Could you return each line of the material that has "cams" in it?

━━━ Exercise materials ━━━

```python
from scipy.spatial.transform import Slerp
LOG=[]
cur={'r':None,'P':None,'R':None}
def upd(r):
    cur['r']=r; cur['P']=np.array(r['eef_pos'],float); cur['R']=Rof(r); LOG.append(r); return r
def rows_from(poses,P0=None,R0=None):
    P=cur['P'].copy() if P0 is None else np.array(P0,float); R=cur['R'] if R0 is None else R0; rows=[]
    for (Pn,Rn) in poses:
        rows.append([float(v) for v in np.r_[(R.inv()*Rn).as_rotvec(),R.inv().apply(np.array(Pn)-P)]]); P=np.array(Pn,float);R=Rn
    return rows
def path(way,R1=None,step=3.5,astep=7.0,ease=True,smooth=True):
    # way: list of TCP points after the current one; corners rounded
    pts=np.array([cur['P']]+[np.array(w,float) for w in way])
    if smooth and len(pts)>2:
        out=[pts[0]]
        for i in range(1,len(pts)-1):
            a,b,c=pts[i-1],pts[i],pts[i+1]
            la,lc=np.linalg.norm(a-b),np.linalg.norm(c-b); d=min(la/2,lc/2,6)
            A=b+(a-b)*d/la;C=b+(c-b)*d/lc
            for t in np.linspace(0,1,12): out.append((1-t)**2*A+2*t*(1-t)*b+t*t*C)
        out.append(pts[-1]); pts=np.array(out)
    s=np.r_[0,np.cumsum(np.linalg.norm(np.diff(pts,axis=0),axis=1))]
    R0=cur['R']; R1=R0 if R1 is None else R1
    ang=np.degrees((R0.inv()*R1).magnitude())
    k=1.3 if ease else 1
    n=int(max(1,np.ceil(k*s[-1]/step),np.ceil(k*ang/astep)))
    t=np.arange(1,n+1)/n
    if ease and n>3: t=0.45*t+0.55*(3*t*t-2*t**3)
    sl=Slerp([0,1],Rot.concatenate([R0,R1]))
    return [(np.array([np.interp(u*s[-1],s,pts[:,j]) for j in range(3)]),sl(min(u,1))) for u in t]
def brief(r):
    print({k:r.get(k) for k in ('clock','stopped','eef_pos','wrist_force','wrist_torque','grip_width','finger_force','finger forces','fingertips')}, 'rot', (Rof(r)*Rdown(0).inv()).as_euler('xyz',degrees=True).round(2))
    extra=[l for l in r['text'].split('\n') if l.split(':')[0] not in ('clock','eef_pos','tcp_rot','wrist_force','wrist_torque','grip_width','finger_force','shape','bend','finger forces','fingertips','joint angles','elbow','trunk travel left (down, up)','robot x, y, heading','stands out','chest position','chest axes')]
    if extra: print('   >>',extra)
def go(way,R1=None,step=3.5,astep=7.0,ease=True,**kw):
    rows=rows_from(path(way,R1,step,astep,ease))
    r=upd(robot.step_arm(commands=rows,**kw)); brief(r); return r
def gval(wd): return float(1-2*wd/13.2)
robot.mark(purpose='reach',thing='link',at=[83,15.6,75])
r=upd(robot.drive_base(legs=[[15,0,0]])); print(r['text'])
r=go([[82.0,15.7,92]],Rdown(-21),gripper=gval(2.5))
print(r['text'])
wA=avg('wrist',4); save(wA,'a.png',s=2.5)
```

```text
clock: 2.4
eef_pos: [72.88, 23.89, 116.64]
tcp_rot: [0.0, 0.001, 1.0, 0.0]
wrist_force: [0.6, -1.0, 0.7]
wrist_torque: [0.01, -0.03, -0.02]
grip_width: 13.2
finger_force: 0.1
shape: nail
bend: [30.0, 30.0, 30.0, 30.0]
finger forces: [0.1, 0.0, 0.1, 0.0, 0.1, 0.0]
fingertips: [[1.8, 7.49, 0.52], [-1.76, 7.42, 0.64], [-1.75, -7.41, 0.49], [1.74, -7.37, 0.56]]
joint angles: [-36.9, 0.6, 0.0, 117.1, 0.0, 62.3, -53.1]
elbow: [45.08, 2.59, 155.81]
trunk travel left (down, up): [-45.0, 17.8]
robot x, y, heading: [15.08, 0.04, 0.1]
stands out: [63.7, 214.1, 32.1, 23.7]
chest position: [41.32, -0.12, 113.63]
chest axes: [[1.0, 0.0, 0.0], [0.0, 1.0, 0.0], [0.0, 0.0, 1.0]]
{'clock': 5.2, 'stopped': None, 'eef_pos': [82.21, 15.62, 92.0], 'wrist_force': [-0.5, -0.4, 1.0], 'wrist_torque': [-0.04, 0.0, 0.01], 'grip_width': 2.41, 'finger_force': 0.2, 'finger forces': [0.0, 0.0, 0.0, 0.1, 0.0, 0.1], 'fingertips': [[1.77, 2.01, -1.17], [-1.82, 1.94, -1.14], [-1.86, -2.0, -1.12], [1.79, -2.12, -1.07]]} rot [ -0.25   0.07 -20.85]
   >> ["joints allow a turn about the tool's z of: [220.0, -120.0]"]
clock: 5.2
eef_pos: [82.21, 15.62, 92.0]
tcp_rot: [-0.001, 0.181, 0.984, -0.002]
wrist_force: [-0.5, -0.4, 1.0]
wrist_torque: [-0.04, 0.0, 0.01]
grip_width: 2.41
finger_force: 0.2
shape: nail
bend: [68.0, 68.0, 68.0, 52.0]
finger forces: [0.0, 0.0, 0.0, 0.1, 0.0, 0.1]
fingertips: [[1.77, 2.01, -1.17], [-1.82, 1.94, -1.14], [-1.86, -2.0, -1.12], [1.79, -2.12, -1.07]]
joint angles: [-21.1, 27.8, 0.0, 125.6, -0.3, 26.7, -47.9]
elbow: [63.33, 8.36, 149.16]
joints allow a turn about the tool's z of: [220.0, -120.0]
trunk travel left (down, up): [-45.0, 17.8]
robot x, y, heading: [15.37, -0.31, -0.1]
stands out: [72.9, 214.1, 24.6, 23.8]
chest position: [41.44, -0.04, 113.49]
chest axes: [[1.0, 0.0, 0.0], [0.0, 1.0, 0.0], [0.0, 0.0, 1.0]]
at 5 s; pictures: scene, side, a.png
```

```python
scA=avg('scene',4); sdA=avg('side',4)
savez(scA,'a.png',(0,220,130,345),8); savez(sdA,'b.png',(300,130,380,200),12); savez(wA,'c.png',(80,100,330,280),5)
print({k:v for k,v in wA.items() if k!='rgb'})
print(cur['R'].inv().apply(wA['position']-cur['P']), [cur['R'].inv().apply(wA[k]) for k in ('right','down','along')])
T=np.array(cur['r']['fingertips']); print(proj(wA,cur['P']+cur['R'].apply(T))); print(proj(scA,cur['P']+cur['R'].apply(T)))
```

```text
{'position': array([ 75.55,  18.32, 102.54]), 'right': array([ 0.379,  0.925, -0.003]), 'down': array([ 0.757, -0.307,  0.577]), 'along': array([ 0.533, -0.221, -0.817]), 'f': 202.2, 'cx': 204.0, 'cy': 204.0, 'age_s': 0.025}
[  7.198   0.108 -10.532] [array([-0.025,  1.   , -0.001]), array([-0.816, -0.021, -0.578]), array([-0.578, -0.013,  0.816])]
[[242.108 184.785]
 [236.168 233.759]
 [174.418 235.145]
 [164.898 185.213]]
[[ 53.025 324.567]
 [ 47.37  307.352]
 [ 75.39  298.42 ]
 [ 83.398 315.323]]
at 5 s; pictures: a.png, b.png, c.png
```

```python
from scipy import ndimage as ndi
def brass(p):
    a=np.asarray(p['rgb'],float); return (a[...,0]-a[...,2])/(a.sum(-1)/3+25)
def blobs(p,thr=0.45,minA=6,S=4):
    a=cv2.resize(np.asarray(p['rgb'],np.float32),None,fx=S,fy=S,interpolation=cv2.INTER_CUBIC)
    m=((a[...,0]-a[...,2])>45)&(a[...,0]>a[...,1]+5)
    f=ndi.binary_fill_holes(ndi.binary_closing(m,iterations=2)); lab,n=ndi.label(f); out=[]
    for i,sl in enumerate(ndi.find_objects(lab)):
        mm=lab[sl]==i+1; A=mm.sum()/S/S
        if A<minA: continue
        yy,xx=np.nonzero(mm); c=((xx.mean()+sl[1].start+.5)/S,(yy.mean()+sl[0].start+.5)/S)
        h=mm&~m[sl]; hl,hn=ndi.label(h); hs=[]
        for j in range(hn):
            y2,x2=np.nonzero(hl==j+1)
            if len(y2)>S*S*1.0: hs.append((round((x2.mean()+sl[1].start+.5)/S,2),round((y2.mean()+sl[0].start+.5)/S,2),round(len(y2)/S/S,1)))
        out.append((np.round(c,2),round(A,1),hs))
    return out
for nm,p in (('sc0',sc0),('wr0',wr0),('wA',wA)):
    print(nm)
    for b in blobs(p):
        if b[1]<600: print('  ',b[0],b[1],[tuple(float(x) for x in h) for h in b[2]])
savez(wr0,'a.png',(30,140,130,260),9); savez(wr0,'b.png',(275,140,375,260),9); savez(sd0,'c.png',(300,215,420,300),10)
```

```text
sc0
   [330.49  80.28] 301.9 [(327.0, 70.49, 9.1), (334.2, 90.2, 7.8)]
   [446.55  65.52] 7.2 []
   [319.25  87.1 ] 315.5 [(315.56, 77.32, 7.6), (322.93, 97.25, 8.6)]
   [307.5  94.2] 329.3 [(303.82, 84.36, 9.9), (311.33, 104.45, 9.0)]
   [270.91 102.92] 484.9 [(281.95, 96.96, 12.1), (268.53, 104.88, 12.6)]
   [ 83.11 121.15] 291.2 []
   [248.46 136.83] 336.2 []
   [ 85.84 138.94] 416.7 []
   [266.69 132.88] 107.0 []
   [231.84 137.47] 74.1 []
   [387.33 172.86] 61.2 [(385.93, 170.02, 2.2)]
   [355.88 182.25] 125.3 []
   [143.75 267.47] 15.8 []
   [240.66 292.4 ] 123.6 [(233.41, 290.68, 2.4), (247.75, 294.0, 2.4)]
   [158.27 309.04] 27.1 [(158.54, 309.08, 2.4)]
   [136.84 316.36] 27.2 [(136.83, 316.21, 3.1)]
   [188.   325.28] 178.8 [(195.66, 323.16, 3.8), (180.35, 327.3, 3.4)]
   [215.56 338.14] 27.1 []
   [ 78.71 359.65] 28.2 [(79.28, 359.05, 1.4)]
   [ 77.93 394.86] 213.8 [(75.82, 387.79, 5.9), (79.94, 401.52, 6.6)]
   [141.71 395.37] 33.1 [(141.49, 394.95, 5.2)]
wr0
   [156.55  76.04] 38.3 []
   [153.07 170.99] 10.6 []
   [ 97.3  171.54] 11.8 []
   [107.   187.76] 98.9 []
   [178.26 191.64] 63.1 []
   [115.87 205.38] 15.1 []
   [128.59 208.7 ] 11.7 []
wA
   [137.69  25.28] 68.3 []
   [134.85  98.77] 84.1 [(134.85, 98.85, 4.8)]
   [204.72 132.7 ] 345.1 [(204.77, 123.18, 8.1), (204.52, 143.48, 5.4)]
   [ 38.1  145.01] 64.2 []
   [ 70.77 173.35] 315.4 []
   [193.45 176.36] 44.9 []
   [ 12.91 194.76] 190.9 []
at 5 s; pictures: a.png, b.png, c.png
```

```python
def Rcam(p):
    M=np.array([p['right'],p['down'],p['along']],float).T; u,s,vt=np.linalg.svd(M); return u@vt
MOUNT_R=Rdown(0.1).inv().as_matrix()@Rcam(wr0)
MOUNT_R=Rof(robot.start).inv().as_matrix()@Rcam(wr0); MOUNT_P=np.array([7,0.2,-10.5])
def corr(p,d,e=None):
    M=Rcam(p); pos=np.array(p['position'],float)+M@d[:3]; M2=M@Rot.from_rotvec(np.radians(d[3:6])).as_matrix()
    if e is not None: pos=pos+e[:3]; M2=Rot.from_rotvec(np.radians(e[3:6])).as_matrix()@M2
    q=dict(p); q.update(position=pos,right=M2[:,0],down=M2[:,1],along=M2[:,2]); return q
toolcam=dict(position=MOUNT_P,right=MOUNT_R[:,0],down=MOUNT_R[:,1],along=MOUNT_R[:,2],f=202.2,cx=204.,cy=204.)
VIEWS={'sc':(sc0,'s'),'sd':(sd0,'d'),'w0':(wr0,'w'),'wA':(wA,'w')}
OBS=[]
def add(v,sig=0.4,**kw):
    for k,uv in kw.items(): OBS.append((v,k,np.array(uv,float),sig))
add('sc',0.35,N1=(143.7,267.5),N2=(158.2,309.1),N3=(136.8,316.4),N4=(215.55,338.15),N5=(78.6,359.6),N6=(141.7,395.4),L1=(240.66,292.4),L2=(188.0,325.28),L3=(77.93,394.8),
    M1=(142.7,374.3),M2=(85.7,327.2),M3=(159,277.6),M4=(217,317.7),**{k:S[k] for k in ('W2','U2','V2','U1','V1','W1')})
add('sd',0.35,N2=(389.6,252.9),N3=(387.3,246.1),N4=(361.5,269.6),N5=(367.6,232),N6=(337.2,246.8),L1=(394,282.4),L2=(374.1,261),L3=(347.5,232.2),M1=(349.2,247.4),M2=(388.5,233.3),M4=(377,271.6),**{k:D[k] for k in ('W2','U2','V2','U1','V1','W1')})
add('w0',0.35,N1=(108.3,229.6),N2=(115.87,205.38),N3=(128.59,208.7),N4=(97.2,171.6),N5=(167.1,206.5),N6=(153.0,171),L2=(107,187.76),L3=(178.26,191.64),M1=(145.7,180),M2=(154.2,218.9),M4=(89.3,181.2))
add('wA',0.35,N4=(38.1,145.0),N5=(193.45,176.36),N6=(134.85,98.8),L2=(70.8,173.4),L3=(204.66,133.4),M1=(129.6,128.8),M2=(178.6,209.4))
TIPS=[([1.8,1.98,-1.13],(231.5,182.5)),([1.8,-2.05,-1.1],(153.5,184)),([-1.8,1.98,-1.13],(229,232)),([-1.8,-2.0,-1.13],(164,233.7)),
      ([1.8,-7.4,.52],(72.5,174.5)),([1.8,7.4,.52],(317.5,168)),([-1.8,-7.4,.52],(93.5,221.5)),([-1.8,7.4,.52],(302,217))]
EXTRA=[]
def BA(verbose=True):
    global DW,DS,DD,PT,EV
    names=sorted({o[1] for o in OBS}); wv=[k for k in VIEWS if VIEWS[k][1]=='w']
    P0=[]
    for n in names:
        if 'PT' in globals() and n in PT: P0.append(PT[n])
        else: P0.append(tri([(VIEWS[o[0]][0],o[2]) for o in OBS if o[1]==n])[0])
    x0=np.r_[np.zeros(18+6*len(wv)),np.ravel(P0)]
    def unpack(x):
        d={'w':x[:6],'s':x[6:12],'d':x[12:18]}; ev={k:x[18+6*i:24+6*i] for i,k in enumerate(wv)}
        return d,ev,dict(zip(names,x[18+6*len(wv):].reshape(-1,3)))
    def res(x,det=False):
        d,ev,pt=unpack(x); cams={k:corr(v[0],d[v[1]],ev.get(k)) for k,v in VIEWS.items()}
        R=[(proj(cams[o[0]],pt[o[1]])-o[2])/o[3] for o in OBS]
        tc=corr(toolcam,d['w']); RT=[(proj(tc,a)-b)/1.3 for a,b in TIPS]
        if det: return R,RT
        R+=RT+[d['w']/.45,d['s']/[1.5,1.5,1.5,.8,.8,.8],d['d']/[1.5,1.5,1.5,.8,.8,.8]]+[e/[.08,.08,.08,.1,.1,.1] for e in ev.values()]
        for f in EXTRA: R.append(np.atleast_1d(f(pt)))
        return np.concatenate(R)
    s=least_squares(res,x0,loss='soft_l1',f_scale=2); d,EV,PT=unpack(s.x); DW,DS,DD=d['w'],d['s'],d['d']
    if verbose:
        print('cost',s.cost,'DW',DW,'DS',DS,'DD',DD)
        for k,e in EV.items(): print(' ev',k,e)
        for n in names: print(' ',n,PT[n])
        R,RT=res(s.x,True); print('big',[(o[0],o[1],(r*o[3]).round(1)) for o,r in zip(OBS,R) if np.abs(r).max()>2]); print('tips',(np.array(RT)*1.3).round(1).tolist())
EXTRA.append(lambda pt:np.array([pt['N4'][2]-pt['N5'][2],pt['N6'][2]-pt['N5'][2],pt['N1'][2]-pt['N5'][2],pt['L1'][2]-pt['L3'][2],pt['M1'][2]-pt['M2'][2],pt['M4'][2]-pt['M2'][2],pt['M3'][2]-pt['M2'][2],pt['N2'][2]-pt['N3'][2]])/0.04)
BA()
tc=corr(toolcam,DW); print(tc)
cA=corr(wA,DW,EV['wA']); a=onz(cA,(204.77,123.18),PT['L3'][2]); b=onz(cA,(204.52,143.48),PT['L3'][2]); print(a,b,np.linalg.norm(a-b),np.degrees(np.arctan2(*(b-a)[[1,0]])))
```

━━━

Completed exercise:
        d,ev,pt=unpack(x); cams={k:corr(v[0],d[v[1]],ev.get(k)) for k,v in VIEWS.items()}
        R=[(proj(cams[o[0]],pt[o[1]])-o[2])/o[3] for o in OBS]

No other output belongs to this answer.